Research & Innovation

MaCuDE: Collaborating on the Curriculum of Tomorrow

Stevens leads over 100 business schools from around the world in creating a management curriculum for the digital era.

Are business students prepared to navigate the sweeping changes brought on by digital transformation? This is the question driving business schools to modernize their curricula, responding to disruptions caused by technologies such as machine learning, artificial intelligence, robotics, the Internet of Things, virtual and augmented reality, and blockchain.

These technologies are radically transforming areas of cognitive and physical work, demanding a new skill set of skills for business professionals. 

“The business education as we know it is in major transition,” said Gregory Prastacos, dean of the School of Business at Stevens Institute of Technology. “The fundamental language of business — accounting, strategy, marketing, finance — is still very important to how work gets done, but technology is now at the core. This is why MaCuDE is timely and important."

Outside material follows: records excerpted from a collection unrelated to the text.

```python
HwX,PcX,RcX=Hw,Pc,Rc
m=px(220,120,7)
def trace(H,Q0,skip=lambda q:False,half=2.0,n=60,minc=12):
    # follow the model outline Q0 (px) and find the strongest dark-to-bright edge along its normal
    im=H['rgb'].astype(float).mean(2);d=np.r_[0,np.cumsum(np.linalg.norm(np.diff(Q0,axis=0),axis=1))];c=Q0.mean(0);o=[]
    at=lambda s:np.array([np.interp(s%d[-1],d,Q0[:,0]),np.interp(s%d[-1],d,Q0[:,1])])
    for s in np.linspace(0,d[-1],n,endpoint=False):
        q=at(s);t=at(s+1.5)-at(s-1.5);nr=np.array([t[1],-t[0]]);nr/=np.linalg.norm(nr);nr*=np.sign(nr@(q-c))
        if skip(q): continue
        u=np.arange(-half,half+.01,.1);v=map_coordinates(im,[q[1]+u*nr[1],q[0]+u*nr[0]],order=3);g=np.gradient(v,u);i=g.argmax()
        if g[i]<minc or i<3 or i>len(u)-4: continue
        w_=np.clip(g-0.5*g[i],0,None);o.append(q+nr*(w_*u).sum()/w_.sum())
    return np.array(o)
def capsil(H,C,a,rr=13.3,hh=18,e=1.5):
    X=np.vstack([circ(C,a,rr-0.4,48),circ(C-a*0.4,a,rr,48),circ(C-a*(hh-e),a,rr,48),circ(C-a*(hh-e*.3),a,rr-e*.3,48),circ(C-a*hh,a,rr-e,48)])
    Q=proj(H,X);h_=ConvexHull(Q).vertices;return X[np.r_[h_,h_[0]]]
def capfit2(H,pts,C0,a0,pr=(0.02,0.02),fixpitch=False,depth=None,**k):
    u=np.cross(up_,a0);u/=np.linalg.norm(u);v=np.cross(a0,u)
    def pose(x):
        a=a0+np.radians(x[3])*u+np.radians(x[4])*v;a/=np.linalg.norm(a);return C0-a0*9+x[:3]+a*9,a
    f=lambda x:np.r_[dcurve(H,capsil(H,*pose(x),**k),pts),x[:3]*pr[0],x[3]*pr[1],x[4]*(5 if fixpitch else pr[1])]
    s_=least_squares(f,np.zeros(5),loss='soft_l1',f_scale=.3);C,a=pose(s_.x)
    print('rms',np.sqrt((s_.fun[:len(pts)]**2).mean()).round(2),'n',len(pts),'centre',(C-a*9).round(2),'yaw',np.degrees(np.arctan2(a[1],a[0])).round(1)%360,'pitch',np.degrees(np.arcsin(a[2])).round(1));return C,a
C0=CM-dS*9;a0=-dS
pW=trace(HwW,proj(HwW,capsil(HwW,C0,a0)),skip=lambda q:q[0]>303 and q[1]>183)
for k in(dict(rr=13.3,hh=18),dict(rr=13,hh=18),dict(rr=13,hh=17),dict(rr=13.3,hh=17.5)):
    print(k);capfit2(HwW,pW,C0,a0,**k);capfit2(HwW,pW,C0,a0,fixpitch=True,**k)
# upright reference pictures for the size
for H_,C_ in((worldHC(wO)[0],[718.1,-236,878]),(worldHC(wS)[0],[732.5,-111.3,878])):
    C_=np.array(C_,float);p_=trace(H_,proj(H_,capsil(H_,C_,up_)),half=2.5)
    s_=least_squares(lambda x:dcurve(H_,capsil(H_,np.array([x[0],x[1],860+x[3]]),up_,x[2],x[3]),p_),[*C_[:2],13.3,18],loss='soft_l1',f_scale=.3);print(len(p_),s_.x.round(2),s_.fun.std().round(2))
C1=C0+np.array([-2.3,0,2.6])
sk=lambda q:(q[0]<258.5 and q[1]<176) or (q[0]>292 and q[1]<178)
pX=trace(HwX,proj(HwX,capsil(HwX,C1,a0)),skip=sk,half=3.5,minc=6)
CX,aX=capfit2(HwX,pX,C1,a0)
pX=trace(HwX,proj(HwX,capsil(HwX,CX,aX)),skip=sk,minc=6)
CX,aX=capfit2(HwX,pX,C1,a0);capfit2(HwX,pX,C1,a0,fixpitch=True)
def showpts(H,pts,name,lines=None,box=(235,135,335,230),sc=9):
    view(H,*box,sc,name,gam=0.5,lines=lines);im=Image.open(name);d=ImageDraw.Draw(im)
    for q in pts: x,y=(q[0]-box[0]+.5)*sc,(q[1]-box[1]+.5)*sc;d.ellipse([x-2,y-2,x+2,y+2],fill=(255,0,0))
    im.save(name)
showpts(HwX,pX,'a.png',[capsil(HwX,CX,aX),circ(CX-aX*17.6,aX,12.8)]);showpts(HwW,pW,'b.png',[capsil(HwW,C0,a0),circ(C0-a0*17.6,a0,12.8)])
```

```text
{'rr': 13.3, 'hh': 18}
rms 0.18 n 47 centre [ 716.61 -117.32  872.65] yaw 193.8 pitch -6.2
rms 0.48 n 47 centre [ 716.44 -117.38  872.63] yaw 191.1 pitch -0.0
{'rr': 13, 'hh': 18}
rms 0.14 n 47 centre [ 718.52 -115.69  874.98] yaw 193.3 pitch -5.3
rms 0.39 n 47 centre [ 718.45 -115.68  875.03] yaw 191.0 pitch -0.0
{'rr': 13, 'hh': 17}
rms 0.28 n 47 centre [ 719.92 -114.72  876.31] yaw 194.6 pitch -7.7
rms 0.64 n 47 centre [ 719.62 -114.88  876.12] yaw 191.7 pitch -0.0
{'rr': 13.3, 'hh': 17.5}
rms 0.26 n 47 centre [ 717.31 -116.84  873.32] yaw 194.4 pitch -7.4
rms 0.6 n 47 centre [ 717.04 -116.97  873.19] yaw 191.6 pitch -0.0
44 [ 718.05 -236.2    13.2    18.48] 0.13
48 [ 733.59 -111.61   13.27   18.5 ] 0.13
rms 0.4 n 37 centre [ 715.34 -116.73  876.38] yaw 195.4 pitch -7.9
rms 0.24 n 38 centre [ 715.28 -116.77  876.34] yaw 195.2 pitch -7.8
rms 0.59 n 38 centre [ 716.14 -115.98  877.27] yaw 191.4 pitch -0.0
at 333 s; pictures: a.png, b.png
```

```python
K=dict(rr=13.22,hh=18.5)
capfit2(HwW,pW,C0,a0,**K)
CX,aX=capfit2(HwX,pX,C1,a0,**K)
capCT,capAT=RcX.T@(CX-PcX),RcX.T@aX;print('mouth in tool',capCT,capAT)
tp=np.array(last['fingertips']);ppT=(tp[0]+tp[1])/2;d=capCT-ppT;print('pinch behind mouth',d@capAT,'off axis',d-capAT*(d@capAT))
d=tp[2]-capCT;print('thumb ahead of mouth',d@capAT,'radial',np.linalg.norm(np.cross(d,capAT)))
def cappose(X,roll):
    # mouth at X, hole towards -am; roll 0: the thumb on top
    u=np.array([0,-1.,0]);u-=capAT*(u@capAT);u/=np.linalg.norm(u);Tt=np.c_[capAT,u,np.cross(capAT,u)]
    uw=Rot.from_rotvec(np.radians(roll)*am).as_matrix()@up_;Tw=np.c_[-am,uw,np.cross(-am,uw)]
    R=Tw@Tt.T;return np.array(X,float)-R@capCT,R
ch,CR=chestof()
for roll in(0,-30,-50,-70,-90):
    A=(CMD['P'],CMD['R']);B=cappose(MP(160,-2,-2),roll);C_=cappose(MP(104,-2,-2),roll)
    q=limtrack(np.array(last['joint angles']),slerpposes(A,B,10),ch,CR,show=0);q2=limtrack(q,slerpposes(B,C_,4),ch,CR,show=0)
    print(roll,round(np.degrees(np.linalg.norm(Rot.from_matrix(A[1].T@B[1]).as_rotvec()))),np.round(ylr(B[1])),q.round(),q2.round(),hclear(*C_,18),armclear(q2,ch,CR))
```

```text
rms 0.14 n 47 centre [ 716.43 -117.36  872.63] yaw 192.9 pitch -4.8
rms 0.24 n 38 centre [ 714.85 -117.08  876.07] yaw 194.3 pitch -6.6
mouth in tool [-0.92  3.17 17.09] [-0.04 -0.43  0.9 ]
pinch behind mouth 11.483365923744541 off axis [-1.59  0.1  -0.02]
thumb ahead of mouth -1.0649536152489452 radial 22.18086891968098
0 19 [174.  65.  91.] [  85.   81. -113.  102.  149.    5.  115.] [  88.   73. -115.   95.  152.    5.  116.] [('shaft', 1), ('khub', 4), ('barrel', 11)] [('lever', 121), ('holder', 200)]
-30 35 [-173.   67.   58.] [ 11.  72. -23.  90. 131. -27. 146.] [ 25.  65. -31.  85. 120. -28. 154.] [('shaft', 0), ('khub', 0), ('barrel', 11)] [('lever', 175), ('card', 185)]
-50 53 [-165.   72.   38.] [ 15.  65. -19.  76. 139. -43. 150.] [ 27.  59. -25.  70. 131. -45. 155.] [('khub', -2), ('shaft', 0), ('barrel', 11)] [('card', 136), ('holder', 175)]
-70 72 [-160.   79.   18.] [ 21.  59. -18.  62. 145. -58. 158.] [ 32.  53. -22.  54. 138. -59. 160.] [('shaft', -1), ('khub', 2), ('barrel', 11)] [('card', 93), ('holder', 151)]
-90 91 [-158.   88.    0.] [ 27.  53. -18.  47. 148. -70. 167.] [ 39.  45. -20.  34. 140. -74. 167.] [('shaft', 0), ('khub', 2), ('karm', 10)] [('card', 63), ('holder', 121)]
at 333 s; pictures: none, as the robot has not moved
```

The concept of MaCuDE: Management Curriculum for the Digital Era, originated within AACSB’s Digital Transformation Affinity Group (DTAG), which Prastacos co-chairs. “I remember when I presented my proposal for undertaking a project to revise the management curriculum for the digital era, and asked if anybody would be interested to join, almost everybody in the packed room raised their hand” he says.

The MaCuDE initiative has attracted significant interest from academia and industry. Faculty from over 100 business schools around the world, grouped in nine task forces, which segment MaCuDE’s research into topics ranging from traditional disciplines, like accounting and finance to modern digital themes, including data analytics and the future of work. The initiative is funded by PwC and sponsored by AACSB International.

MaCuDE recently published a comprehensive report assessing the current state of digital themes in business school curricula and the innovations that business schools have been undertaking to address the challenges and opportunities of the digital age. As a synthesis of the task forces’ work in Phase 1, MaCuDE reported important findings on what the digital era demands and what business schools have yet to deliver.

Key Findings

The first important finding is that business schools around the world have been investing significantly in upgrading their curricula. However, the degree of emphasis on the digital issues varies per discipline. For example, the areas of marketing, finance and operations seem to lead in terms of innovations developed, whereas other areas, such as organizational behavior or strategy seem to lag. The innovations include new coursework, new certificate or degree programs, and plenty of executive education offerings.

There are five overriding themes around which business schools have been investing in transforming their curricula. These themes are: a) data analytics and machine learning, b) programming, c) algorithms and AI, d) emerging digital technologies, and e) managing digital organizations. Most schools have by now incorporated an analytics course in their core MBA program, and many schools include Python or R either as part of the curriculum, or as a lab, or as a prerequisite to the courses. Courses or programs around algorithms and AI, or emerging technologies (such as blockchain) are still not common.

Meta skills are equally if not more important in the digital age than before, but not much has been developed in terms of content or experiential activities addressing specifically the needs of the digital era. The key meta skills identified in the report include effective communication, leadership, critical thinking and innovation, agile mindset, empathy and intercultural skills, ethical behavior, appreciation for privacy and cybersecurity. “Competition is no longer confined to strict industry boundaries. A new style of leadership is emerging where digital savviness is essential. New ethical issues arise, and decision-makers face unprecedented dilemmas.”

A critical new topic is how to manage digital organizations. Artificial intelligence and big data have become foundational for corporations and start-ups alike, across all industries. Digital organizations face a number of challenges, including gig economy and labor issue, remote work environment, new competitive dynamics in the market, and more. In addition, digital organizations must prioritize ethics, privacy and cybersecurity. According to MaCuDE’s report, these cross-cutting concerns, including those of cybersecurity, privacy and ethics are “scarcely represented in most university curricula.”

The report also outlines a number of “development pathways”, including the need for new content (e.g., case studies) that reflect the digital environment, the need to manage the digital savviness gap between a school’s faculty, the need to integrate modern technologies into coursework and discuss the digital themes of ethics and cybersecurity, and more.

Next Steps Toward a New Era 

This is an ongoing initiative, expected to conclude in mid-2023. Now that Phase 1 is complete, MaCuDE is focusing on providing formal suggestions for the future of management education.

The mission of Phase 2 is to “identify knowledge and skill requirements as expressed by management role.” To address this issue, task forces have surveyed industry leaders and are in the process of determining what are the new skills needed for the digital era, and how curricula could be developed to address these market needs. In the final phase, MaCuDE will combine insights from the first two phases to deliver “recommendations for curricular evolution.”

Throughout each phase, the School of Business at Stevens is providing direction to ensure fruitful research and effective collaboration, spanning the borders of nations, industries and academic disciplines.